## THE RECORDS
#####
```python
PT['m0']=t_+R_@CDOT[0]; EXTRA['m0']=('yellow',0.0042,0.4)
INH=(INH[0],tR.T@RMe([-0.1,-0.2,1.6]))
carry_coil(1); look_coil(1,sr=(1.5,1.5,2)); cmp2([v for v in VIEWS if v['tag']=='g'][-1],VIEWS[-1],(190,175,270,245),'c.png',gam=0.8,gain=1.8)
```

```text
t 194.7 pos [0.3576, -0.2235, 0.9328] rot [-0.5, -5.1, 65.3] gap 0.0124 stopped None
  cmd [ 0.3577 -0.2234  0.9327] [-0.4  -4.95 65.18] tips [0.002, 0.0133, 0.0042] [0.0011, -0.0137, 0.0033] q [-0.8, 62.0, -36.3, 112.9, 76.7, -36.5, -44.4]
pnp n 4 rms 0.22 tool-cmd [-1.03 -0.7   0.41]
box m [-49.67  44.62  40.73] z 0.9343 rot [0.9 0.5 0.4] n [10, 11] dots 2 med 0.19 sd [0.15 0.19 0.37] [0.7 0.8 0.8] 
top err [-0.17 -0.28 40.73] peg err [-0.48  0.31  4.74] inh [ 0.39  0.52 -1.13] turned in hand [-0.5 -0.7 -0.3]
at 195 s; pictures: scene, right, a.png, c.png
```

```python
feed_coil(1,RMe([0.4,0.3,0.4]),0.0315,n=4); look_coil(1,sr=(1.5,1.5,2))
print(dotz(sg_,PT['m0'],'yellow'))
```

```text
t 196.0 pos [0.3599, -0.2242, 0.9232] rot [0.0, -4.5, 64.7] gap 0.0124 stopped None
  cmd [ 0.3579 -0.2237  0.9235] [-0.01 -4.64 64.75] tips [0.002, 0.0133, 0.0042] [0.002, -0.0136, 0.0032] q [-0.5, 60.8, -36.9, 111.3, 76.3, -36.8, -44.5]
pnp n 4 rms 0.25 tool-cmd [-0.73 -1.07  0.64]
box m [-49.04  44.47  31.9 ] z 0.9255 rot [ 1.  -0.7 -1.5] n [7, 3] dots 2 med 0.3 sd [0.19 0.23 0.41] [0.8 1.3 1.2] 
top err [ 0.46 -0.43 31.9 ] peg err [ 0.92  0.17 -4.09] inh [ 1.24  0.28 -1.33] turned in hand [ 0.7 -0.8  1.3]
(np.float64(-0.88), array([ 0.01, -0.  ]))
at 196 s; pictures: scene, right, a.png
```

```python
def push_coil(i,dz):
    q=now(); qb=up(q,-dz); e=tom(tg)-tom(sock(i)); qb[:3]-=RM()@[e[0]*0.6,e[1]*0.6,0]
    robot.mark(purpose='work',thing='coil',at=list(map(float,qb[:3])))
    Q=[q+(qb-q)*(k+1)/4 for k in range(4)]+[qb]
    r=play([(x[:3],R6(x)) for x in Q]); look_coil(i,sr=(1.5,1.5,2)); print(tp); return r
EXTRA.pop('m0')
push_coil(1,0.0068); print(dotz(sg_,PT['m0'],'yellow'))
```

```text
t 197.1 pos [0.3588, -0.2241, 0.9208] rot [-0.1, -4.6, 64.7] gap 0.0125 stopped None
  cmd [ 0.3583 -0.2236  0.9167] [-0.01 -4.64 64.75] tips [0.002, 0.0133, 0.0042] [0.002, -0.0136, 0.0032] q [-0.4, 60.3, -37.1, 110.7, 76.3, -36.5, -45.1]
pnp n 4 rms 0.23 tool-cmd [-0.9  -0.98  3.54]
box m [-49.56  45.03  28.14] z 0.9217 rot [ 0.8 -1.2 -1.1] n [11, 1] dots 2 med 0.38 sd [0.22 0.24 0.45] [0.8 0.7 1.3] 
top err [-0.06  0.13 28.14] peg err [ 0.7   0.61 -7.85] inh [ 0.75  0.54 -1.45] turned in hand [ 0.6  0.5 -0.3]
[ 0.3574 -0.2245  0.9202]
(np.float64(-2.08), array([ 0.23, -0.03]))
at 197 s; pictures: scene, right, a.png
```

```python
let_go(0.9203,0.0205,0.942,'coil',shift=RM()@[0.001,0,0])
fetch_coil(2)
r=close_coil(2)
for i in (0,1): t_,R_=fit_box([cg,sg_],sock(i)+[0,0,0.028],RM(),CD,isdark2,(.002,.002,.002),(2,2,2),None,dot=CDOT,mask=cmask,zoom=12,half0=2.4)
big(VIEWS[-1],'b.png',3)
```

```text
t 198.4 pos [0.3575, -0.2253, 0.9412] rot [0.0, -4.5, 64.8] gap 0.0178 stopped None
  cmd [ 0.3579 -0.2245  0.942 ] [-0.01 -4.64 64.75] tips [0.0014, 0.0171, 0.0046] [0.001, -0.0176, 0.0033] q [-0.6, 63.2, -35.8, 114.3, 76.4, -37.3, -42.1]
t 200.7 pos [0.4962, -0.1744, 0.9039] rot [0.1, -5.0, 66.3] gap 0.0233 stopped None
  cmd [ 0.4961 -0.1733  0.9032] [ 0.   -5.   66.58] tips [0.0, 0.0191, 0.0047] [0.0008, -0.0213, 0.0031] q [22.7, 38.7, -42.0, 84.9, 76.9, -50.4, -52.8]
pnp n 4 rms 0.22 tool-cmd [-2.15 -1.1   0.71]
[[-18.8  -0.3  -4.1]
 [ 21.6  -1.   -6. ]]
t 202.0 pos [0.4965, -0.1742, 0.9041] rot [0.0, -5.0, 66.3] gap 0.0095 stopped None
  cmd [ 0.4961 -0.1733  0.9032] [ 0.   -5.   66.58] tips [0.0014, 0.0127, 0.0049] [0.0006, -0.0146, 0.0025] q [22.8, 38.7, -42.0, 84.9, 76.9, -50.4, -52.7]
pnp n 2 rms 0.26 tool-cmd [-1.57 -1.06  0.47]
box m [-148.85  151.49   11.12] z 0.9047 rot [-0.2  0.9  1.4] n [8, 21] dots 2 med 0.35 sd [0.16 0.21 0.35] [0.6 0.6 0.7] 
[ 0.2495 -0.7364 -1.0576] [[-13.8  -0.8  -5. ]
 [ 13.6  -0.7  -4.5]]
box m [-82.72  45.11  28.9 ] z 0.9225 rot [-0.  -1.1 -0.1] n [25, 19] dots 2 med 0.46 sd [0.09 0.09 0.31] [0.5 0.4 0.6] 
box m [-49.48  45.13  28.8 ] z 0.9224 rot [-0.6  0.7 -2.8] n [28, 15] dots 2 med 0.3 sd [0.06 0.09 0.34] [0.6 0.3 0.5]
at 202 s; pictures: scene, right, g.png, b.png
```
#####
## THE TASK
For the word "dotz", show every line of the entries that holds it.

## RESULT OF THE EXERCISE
print(dotz(sg_,PT['m0'],'yellow'))
push_coil(1,0.0068); print(dotz(sg_,PT['m0'],'yellow'))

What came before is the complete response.